Event summary combining transcript, slides, and related documents.

Logotype for Colliers International Group Inc

Q4 2025 earnings summary

13 Feb, 2026

Executive summary

  • 2025 delivered strong results with 15% revenue growth, 14% net revenue growth, and over 70% of earnings from recurring professional services, supported by robust free cash flow conversion and a major milestone acquisition of Ayesa Engineering to expand global reach and capabilities.

  • The company doubled in size over five years, achieving a 15%+ CAGR, and expects similar growth in 2026.

  • Three engineering tuck-in acquisitions were completed in early 2026, with the Ayesa Engineering acquisition expected to close in Q2 2026.

Financial highlights

  • Q4 2025 revenues reached $1.61 billion, up 7% year-over-year; net revenues up 9% to $1,428.1 million; Adjusted EBITDA for Q4 was $245.1 million, up 9% year-over-year.

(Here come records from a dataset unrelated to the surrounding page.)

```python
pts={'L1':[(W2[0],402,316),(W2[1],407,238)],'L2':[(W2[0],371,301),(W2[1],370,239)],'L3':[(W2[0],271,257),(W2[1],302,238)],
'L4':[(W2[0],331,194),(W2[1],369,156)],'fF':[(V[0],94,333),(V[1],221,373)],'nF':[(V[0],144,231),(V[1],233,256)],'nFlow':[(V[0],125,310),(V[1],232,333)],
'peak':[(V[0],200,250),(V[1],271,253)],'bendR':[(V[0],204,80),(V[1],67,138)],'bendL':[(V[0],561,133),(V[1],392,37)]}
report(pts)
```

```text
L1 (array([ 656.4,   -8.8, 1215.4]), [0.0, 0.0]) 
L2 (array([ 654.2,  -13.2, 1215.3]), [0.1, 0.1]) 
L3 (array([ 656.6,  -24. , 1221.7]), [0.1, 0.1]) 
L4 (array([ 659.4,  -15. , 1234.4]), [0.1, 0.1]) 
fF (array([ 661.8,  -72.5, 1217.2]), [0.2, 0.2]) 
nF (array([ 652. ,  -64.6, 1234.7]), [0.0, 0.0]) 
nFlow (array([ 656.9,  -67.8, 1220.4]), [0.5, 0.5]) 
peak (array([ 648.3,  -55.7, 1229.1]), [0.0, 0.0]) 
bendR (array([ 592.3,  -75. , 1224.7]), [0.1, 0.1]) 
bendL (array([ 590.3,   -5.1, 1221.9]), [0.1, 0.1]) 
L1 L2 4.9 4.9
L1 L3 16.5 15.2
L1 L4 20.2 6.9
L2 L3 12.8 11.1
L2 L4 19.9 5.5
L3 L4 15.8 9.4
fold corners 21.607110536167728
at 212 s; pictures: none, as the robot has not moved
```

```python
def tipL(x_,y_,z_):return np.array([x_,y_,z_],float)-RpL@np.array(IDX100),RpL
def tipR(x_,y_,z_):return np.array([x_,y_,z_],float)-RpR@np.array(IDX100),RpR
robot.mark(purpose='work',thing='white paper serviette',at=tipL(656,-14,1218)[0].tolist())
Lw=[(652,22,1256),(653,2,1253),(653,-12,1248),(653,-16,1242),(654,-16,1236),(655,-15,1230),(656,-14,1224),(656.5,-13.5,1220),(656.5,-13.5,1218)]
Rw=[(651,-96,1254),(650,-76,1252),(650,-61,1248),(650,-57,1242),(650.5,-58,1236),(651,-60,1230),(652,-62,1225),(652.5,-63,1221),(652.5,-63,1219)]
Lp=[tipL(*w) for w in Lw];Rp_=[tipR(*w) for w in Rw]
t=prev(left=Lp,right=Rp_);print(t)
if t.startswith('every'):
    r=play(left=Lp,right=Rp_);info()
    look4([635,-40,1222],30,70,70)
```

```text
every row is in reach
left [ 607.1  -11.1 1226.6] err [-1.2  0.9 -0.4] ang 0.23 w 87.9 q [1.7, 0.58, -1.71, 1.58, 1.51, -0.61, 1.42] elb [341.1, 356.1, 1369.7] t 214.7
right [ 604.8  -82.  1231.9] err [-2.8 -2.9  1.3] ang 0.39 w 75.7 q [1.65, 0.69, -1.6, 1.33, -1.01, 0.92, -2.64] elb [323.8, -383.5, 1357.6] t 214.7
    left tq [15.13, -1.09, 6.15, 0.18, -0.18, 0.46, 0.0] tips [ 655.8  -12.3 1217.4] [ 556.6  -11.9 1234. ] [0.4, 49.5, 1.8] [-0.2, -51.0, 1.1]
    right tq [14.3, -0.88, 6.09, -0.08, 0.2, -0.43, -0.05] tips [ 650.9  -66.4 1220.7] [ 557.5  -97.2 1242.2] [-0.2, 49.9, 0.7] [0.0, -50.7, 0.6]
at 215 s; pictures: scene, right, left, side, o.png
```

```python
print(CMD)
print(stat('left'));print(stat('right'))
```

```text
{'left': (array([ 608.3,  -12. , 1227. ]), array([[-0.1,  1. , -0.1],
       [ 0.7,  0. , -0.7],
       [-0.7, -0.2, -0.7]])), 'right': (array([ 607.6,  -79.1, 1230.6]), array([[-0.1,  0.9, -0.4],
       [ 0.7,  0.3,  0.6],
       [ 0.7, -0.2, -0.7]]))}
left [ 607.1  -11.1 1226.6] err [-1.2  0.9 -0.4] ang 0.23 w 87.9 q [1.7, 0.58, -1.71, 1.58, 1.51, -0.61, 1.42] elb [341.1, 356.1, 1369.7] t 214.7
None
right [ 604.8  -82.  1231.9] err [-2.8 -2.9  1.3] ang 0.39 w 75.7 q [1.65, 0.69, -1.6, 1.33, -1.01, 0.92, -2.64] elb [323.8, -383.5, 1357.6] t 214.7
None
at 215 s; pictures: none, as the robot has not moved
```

  • Full-year 2025 revenues grew 15% to $5,558.5 million; net revenues up 14% to $4,866.5 million; Adjusted EBITDA up 14%.

  • Adjusted EPS for Q4 was $2.34 (up 4%); full-year Adjusted EPS rose 14% to $6.58.

  • Assets under management reached $108.2 billion as of December 31, 2025, up 9% year-over-year.

  • Free cash flow for 2025 was $352.3 million, with a conversion rate of 105% of adjusted net earnings.

Outlook and guidance

  • 2026 guidance calls for mid-teens top-line growth in revenues, net revenues, and Adjusted EBITDA, with mid-teens Adjusted EPS growth, including the impact of the Ayesa Engineering acquisition expected to close in Q2.

  • Commercial Real Estate expects low teens revenue growth and modest margin improvement.

  • Engineering segment expects 25%+ total top-line growth, including acquisitions, and margin expansion driven by Ayesa.

  • Investment Management projects low teens net revenue growth, with margins expected to dip in H1 2026 due to integration costs and recover post-2026.

  • Fundraising target for 2026 is $6–$9 billion, driven by new infrastructure and alternative funds.